There are 6 people that I trust.
One of them is no longer on earth. 
There are hundreds of people that I love.
Hundreds that say they love me back. 
There are 3 people who I wish loved me back. 

Thats all for now, I have to go do that homework that I've been avoiding all week. I'm not gonna reread this, so I'm sorry if their are any mistakes. 
Love.

Wednesday, April 22, 2009

The Idol Franchise

I'm watching American Idol, and I am continuously surprised by the lack of good performances on the show. When the contestants are all SO GOOD, it seems like the show is taunting them with the fact that all these other less talented people have made it big, as though they should be learning something from them. 
Now, the contestants aren't AMAZING, and the performers aren't HORRIBLE, but they don't seem to compare fairly.
I would really like to see Simon judge some of the singers that have performed this season.
I just watched Anoop get eliminated, and I'm not a huge American Idol fan but it's really sad :( aw, poor Anoop. 
And that brings us back to my first point.
 Anoop can sing better that most of the guest singers they have featured. It clearly takes something other than talent to become famous in today's society, and as  much as American Idol has tried to disprove that, the show has just made this fact clearer in my mind.
Agree? Disagree?

And then there was a Blog.

So its a little late for me to jump on the Blog.Everyday.April.Challenge. bandwagon, but I am going to try and start blogging everyday, or night, since thats usually when i end up publishing these things. 
Changing the subject to something i actually want to talk about.
How do you go about starting a blog. I've been reading alot and they all seem to just...start. They just jump onto a subject and go for it, ignoring the fact that nobody knows who they are or why they're writing. This feels very awkward to me. 
So I've decided to take less than a minute to just explain who I am and why I'm writing this. 
This is Me in Under A Minute:
I love to drive with all the windows rolled down, and to try out new flavors of chai tea. I love going to the same restaurants over and over again, and usually ordering the same thing. I get freaked out by ketchup juice that drips out of the bottle when it hasn't been shaken properly. I hate hospitals and will try to avoid them at all costs, which is not always the wisest decision. I love to dance, but only when it means something to me. That reason can be silly or deep, but it has to be something. Drinking Starbucks makes me feel like a celebrity, and admitting how much time I spend on Youtube makes me feel like a dork. I'm writing this blog because I want to harness and nurture my writing, and I want to connect with people through it. 
That's me. That's all. 
Adi.

Friday, April 17, 2009

Getting Started...

For me, starting is always the hardest part. Whether its doing my homework, getting out of bed, starting a new book, or writing in a new journal. It's always hard for me to push myself to begin. Once i've started there's no stopping me, but getting there always takes some strength. 

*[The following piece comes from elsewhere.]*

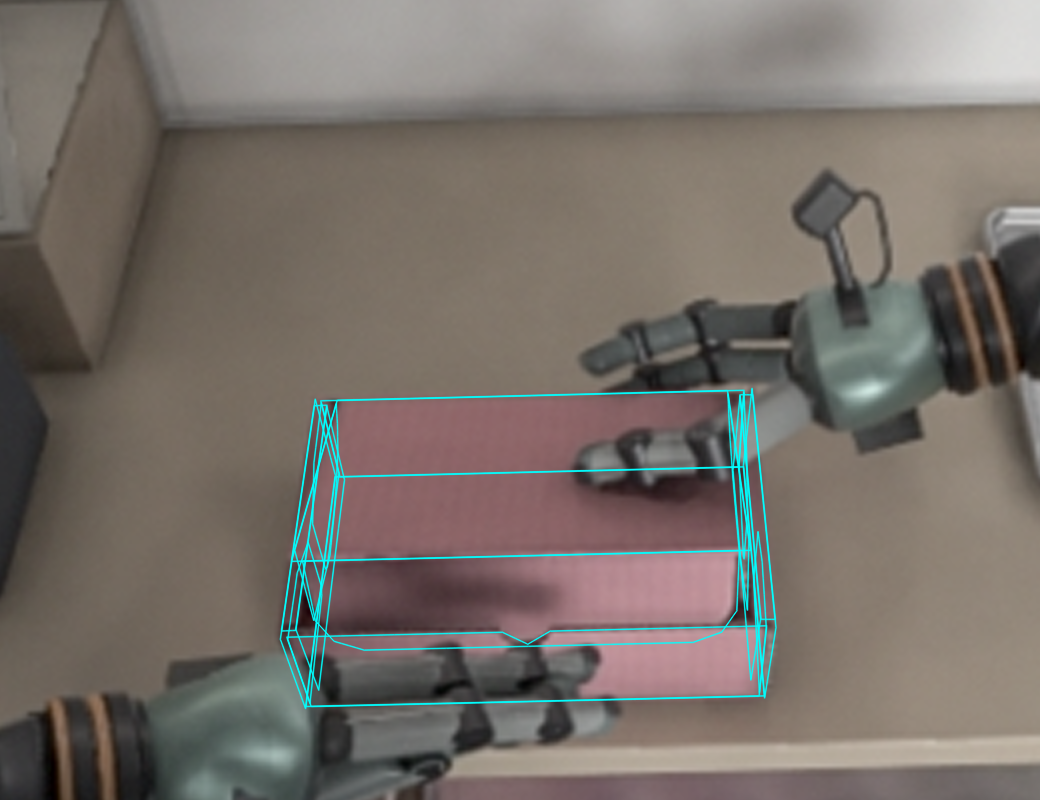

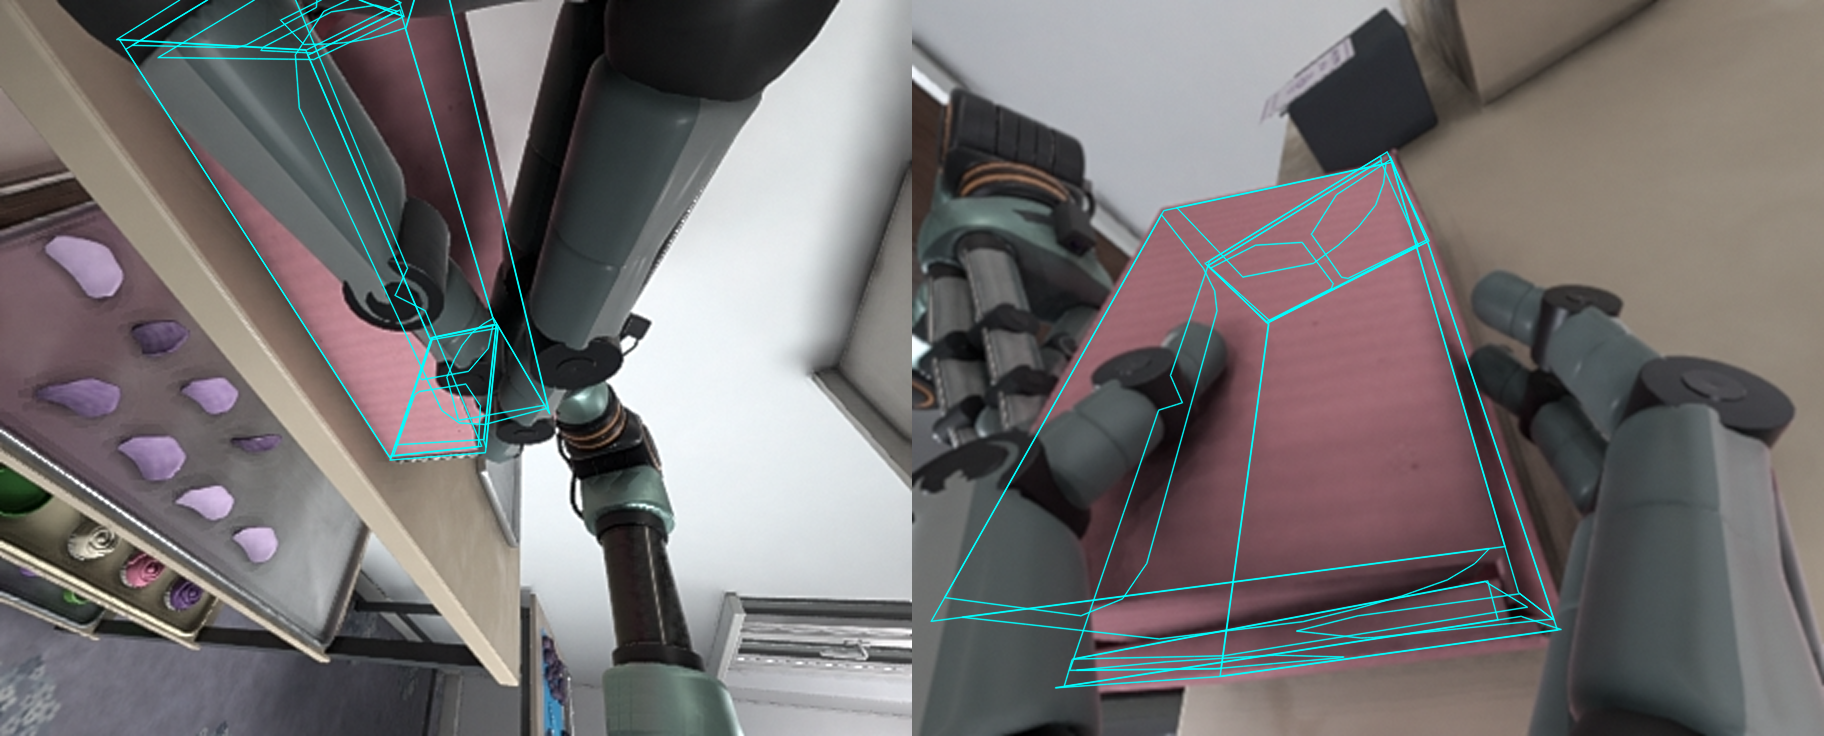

This blog is a perfect example.

I have wanted to start a blog for a V E R Y long time now, and the only thing stopping me is the fact that i have to begin. I'm telling you, that gets me every time. 

But i'm finally starting. continuing shouldn't be to difficult, at least i'm hoping it wont be. 

This is me pushing myself, so please excuse me if the writing sounds choppy and insecure. i just wanted to get something out there. I just wanted to finally begin.

Because all stories need a beginning.